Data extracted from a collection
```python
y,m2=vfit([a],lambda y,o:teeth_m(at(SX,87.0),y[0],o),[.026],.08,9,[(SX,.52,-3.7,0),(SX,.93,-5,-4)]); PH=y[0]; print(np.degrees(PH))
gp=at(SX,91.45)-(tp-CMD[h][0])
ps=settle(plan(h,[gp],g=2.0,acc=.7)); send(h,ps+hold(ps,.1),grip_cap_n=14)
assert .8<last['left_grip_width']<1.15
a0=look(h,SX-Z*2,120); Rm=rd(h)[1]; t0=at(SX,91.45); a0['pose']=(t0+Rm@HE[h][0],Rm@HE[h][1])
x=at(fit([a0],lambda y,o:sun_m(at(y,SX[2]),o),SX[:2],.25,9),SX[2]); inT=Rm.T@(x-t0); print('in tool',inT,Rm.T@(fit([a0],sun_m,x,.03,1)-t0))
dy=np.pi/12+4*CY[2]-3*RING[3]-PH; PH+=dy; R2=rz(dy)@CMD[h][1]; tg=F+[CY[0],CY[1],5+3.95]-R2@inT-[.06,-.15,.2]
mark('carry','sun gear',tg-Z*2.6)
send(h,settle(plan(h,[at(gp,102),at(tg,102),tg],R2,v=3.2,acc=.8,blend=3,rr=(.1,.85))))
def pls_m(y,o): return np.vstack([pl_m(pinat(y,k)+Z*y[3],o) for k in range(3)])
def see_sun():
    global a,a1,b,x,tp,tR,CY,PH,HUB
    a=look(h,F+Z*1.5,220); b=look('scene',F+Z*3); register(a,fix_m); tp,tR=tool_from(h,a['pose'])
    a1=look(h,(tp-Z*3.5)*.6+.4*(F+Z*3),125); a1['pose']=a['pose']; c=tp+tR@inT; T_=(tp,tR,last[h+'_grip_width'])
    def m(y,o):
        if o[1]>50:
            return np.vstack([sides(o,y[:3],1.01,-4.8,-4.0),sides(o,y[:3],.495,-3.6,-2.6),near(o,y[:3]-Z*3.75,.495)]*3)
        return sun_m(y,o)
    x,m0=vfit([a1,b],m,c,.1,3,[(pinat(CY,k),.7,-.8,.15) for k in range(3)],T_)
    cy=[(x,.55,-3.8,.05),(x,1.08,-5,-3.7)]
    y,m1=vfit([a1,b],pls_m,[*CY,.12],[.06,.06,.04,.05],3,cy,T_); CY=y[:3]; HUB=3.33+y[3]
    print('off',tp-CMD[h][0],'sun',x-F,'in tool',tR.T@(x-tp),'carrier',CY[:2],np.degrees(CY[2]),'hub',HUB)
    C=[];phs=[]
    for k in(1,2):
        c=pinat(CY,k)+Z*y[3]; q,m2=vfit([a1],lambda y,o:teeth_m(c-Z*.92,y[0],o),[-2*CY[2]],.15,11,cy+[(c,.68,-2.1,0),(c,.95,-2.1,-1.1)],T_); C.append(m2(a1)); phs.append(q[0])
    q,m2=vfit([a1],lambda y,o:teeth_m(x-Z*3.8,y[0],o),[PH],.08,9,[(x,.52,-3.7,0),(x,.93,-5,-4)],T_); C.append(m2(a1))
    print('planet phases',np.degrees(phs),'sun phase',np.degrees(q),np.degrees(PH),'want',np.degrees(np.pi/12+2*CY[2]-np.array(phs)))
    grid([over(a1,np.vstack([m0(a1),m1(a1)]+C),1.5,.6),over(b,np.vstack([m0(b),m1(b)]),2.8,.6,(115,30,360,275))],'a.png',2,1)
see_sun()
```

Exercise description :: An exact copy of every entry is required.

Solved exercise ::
```python
y,m2=vfit([a],lambda y,o:teeth_m(at(SX,87.0),y[0],o),[.026],.08,9,[(SX,.52,-3.7,0),(SX,.93,-5,-4)]); PH=y[0]; print(np.degrees(PH))
gp=at(SX,91.45)-(tp-CMD[h][0])
ps=settle(plan(h,[gp],g=2.0,acc=.7)); send(h,ps+hold(ps,.1),grip_cap_n=14)
assert .8<last['left_grip_width']<1.15
a0=look(h,SX-Z*2,120); Rm=rd(h)[1]; t0=at(SX,91.45); a0['pose']=(t0+Rm@HE[h][0],Rm@HE[h][1])
x=at(fit([a0],lambda y,o:sun_m(at(y,SX[2]),o),SX[:2],.25,9),SX[2]); inT=Rm.T@(x-t0); print('in tool',inT,Rm.T@(fit([a0],sun_m,x,.03,1)-t0))
dy=np.pi/12+4*CY[2]-3*RING[3]-PH; PH+=dy; R2=rz(dy)@CMD[h][1]; tg=F+[CY[0],CY[1],5+3.95]-R2@inT-[.06,-.15,.2]
mark('carry','sun gear',tg-Z*2.6)
send(h,settle(plan(h,[at(gp,102),at(tg,102),tg],R2,v=3.2,acc=.8,blend=3,rr=(.1,.85))))
def pls_m(y,o): return np.vstack([pl_m(pinat(y,k)+Z*y[3],o) for k in range(3)])
def see_sun():
    global a,a1,b,x,tp,tR,CY,PH,HUB
    a=look(h,F+Z*1.5,220); b=look('scene',F+Z*3); register(a,fix_m); tp,tR=tool_from(h,a['pose'])
    a1=look(h,(tp-Z*3.5)*.6+.4*(F+Z*3),125); a1['pose']=a['pose']; c=tp+tR@inT; T_=(tp,tR,last[h+'_grip_width'])
    def m(y,o):
        if o[1]>50:
            return np.vstack([sides(o,y[:3],1.01,-4.8,-4.0),sides(o,y[:3],.495,-3.6,-2.6),near(o,y[:3]-Z*3.75,.495)]*3)
        return sun_m(y,o)
    x,m0=vfit([a1,b],m,c,.1,3,[(pinat(CY,k),.7,-.8,.15) for k in range(3)],T_)
    cy=[(x,.55,-3.8,.05),(x,1.08,-5,-3.7)]
    y,m1=vfit([a1,b],pls_m,[*CY,.12],[.06,.06,.04,.05],3,cy,T_); CY=y[:3]; HUB=3.33+y[3]
    print('off',tp-CMD[h][0],'sun',x-F,'in tool',tR.T@(x-tp),'carrier',CY[:2],np.degrees(CY[2]),'hub',HUB)
    C=[];phs=[]
    for k in(1,2):
        c=pinat(CY,k)+Z*y[3]; q,m2=vfit([a1],lambda y,o:teeth_m(c-Z*.92,y[0],o),[-2*CY[2]],.15,11,cy+[(c,.68,-2.1,0),(c,.95,-2.1,-1.1)],T_); C.append(m2(a1)); phs.append(q[0])
    q,m2=vfit([a1],lambda y,o:teeth_m(x-Z*3.8,y[0],o),[PH],.08,9,[(x,.52,-3.7,0),(x,.93,-5,-4)],T_); C.append(m2(a1))
    print('planet phases',np.degrees(phs),'sun phase',np.degrees(q),np.degrees(PH),'want',np.degrees(np.pi/12+2*CY[2]-np.array(phs)))
    grid([over(a1,np.vstack([m0(a1),m1(a1)]+C),1.5,.6),over(b,np.vstack([m0(b),m1(b)]),2.8,.6,(115,30,360,275))],'a.png',2,1)
see_sun()
```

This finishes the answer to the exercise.